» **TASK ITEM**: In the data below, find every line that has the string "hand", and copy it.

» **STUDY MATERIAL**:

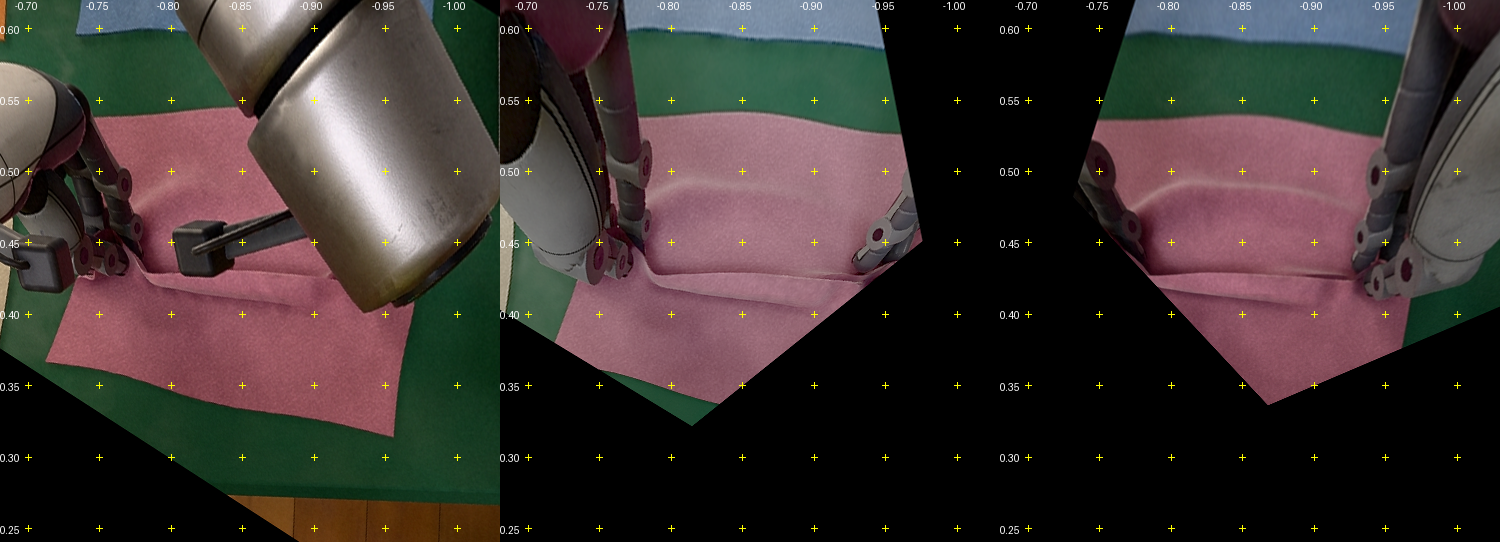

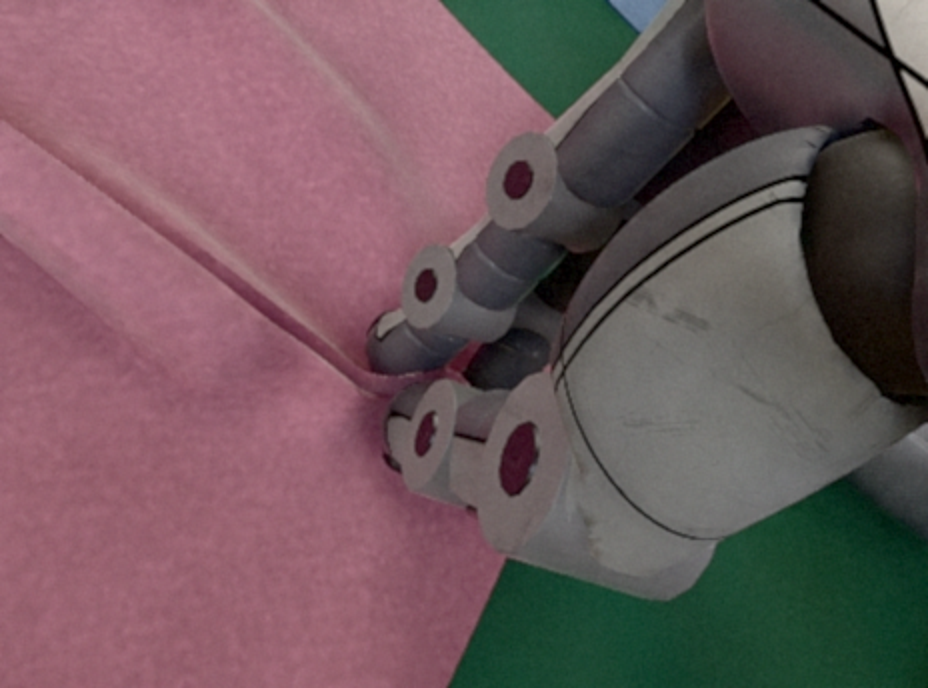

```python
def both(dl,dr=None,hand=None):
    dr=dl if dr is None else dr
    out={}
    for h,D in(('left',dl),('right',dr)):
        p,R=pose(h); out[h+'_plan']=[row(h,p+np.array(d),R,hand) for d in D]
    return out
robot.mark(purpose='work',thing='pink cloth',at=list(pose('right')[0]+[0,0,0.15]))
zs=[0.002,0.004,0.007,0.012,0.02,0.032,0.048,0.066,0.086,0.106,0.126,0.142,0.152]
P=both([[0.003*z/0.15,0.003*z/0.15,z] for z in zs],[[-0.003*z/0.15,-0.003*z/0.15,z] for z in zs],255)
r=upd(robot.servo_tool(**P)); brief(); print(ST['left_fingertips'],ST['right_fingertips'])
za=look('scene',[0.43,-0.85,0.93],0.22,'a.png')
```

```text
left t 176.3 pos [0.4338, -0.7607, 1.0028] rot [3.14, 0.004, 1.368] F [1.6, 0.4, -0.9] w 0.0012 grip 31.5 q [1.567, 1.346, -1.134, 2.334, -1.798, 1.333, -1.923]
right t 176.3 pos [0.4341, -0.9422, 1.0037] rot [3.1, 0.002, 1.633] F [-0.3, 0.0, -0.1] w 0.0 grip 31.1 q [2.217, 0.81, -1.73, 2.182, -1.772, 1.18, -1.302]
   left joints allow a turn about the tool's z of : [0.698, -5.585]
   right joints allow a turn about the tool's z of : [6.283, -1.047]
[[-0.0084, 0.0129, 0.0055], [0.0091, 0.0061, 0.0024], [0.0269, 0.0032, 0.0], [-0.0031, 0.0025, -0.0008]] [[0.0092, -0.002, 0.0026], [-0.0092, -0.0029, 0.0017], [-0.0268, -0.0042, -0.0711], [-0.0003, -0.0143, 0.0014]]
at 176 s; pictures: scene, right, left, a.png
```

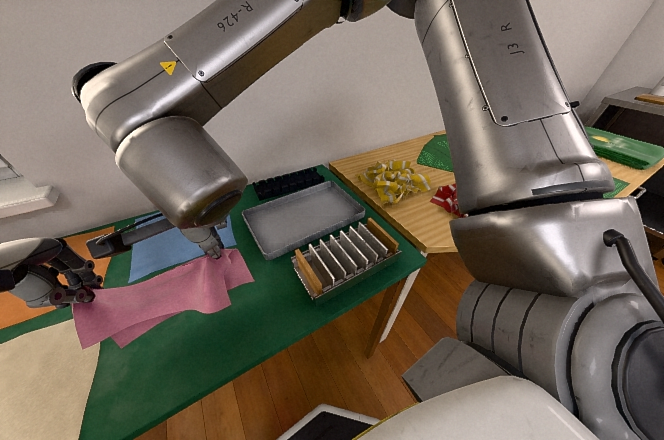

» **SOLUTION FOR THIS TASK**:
def both(dl,dr=None,hand=None):
        p,R=pose(h); out[h+'_plan']=[row(h,p+np.array(d),R,hand) for d in D]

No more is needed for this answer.